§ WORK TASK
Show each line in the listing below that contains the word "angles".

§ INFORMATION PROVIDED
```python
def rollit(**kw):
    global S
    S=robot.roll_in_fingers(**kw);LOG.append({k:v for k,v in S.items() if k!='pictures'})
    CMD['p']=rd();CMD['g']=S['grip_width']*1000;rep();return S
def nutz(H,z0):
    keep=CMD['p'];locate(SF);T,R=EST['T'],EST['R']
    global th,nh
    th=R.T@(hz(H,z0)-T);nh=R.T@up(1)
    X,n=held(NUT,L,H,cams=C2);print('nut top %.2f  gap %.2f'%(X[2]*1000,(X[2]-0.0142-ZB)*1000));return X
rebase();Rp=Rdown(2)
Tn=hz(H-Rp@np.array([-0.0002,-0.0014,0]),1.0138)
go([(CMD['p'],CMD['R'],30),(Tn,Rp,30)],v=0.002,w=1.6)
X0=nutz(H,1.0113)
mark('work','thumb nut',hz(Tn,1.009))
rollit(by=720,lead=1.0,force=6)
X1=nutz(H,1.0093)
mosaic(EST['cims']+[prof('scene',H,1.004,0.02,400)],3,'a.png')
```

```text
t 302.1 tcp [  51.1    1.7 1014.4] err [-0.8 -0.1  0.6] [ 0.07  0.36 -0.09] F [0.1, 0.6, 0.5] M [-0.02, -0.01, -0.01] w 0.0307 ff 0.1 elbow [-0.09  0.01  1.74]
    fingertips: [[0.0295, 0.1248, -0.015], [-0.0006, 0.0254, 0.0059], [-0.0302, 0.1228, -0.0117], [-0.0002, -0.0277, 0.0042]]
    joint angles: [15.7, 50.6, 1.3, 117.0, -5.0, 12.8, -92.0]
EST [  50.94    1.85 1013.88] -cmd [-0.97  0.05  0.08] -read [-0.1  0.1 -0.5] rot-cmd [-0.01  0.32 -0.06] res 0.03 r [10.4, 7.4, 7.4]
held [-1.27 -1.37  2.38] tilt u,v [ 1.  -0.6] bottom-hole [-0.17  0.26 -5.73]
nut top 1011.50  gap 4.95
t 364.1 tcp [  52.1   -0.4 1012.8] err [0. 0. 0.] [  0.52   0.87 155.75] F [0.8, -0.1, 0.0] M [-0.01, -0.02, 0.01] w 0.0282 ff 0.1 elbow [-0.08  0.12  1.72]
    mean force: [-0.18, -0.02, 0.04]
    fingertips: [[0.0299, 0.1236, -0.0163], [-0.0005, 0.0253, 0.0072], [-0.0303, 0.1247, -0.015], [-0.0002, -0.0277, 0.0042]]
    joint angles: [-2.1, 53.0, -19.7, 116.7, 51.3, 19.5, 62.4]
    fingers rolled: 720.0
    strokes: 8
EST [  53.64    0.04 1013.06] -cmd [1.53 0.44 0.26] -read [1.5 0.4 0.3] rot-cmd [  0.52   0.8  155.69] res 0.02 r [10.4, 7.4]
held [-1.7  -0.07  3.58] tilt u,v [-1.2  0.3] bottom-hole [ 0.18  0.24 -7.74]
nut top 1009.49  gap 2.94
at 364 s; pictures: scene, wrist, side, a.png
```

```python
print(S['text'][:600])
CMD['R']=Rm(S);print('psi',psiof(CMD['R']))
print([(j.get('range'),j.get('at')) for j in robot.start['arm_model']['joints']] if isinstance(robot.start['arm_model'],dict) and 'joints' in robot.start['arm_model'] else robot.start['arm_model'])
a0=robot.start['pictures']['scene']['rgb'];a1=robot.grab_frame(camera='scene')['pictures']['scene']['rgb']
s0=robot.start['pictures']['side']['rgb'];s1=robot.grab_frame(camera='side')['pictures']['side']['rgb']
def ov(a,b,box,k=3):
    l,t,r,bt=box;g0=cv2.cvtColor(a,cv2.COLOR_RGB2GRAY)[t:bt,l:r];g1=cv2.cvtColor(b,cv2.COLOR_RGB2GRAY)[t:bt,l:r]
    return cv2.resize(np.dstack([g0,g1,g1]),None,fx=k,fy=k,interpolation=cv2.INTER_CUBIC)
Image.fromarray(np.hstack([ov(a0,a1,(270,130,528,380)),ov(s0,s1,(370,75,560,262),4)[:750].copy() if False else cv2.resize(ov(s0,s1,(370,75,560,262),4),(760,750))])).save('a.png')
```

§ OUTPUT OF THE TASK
    joint angles: [15.7, 50.6, 1.3, 117.0, -5.0, 12.8, -92.0]
    joint angles: [-2.1, 53.0, -19.7, 116.7, 51.3, 19.5, 62.4]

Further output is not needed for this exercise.